Sektor Bek Sayap Termakan Usia Jadi Kendala Manchester City

Guardiola tak bisa menerapkan sistem permainannya dengan baik lantaran kurangnya daya agresivitas para bek sayap The Citizens.

Pep Guardiola meratapi kondisi para bek sayap yang mulai termakan usia, disebutnya tak bisa maksimal beradaptasi dengan sistemnya di Manchester City.

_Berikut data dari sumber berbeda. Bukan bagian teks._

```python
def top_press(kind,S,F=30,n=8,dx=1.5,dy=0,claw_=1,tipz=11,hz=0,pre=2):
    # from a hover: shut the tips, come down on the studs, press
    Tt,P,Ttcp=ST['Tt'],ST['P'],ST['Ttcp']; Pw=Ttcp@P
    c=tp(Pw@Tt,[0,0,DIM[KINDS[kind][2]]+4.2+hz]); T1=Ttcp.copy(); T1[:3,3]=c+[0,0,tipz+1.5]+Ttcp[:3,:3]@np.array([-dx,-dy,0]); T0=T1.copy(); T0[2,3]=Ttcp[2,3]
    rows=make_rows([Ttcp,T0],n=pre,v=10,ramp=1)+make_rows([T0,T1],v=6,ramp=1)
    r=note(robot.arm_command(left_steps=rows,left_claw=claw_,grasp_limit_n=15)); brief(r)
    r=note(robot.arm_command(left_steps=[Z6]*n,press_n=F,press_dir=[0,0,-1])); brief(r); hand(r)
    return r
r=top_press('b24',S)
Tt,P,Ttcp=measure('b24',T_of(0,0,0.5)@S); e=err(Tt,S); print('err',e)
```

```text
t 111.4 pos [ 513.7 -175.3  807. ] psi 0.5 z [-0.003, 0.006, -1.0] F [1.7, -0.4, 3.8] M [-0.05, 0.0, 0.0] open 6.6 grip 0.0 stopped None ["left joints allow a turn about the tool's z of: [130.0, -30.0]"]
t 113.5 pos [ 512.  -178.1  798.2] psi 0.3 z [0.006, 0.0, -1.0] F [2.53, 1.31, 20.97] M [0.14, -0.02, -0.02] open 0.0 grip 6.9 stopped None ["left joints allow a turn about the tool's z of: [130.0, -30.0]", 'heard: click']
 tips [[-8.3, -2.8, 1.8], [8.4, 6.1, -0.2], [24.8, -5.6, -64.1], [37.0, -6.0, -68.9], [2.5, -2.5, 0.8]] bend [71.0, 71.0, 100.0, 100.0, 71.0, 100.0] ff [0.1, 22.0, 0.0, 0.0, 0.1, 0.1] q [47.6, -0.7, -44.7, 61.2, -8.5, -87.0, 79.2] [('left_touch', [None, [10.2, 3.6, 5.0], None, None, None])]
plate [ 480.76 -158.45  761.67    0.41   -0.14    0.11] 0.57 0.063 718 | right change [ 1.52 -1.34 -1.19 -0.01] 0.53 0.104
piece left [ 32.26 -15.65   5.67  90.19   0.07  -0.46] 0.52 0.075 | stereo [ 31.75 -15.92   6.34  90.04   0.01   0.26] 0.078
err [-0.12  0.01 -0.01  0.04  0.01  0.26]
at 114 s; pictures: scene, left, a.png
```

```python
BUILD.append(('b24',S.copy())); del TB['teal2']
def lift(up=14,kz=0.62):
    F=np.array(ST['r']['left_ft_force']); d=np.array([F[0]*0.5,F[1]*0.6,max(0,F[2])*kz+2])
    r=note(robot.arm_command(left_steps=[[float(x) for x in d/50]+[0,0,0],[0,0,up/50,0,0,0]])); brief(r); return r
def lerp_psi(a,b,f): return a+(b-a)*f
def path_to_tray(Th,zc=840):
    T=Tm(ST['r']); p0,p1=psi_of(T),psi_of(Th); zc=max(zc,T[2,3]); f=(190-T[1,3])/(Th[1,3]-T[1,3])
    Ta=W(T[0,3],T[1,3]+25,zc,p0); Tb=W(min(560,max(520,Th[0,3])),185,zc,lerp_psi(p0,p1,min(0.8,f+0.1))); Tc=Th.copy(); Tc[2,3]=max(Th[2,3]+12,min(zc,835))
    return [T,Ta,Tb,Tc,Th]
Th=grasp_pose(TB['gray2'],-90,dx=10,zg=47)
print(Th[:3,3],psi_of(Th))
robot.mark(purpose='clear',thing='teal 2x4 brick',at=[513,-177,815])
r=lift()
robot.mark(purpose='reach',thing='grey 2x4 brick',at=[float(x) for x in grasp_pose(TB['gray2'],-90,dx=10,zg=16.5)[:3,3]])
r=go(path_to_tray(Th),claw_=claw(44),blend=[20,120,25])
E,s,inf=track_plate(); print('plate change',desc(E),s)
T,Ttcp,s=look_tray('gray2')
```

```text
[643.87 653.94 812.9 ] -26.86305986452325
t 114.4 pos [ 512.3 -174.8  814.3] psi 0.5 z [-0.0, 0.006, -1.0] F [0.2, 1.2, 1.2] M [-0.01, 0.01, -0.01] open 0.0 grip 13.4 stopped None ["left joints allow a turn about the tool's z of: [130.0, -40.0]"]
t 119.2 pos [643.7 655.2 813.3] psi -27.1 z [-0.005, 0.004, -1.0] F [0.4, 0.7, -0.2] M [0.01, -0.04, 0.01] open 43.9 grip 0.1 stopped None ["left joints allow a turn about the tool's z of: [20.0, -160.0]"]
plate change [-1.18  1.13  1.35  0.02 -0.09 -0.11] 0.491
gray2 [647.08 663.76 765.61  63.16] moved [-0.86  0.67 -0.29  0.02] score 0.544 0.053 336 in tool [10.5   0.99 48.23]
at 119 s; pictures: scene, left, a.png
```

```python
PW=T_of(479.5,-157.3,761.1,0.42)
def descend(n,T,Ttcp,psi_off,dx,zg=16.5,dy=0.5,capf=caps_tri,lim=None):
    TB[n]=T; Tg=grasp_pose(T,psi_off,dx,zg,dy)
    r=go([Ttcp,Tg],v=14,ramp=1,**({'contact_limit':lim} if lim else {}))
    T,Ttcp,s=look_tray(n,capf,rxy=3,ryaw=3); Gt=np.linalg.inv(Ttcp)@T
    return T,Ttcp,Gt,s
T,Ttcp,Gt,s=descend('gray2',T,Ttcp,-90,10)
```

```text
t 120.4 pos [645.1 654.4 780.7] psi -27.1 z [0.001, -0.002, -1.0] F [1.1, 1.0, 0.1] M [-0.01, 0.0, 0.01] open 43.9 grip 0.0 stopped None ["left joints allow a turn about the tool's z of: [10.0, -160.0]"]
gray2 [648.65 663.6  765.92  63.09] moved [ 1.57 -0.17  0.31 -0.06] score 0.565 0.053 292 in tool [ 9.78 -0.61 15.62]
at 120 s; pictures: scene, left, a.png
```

Dalam laga Derby Manchester di Liga Primer Inggris, Jumat (28/4) dini hari WIB, The Citizens mendominasi jalannya permainan, namun alur serangan yang monoton membuat mereka harus menyudahi pertandingan tanpa gol.

Guardiola menurunkan Pablo Zabaleta dan Aleksandar Kolarov, yang masing-masing berusia 32 dan 31 di sektor bek sayap, dengan Bacary sagna, 34, serta Gael Clichy, 31, menjadi pelapis keduanya di bangku cadangan.

Sebelumnya manajer asal Spanyol itu mengerahkan deretan bek sayap agresif seperti Dani Alves, David Alaba dan Philipp Lahm saat masih menangani Barcelona dan Bayern Munich. Di City, situasinya berbeda dan sang juru taktik sempat mencoba Jesus Navas untuk mengisi pos bek kanan.

"Saya tak suka untuk bermain menyerang penuh di laga hari ini, saya ingin menyerang dengan cara lain," ujar Guardiola kepada Sky Sports setelah ditahan imbang United.

"Mereka [United] menunggu Anda untuk melakukan kesalahan. Mereka bermain dan punya banyak kualitas, tapi mereka bertahan total dan siap menghukum Anda melalui kedua bek sayap, dan kami tak memiliki bek sayap yang bisa naik dan turun karena mereka berusia 33, 34 tahun, jadi saya harus menemukan cara baru."

"Dalam beberapa pertandingan sebelumnya kami bermain dengan Jesus dan kami banyak menyerang dengan bek sayap, tapi Pablo, Sagna, Kolarov dan Clichy, mereka semua lebih dari 33 tahun dan tak bisa untuk sering naik dan turun. Itulah mengapa saya ingin mereka bermain di posisi lain."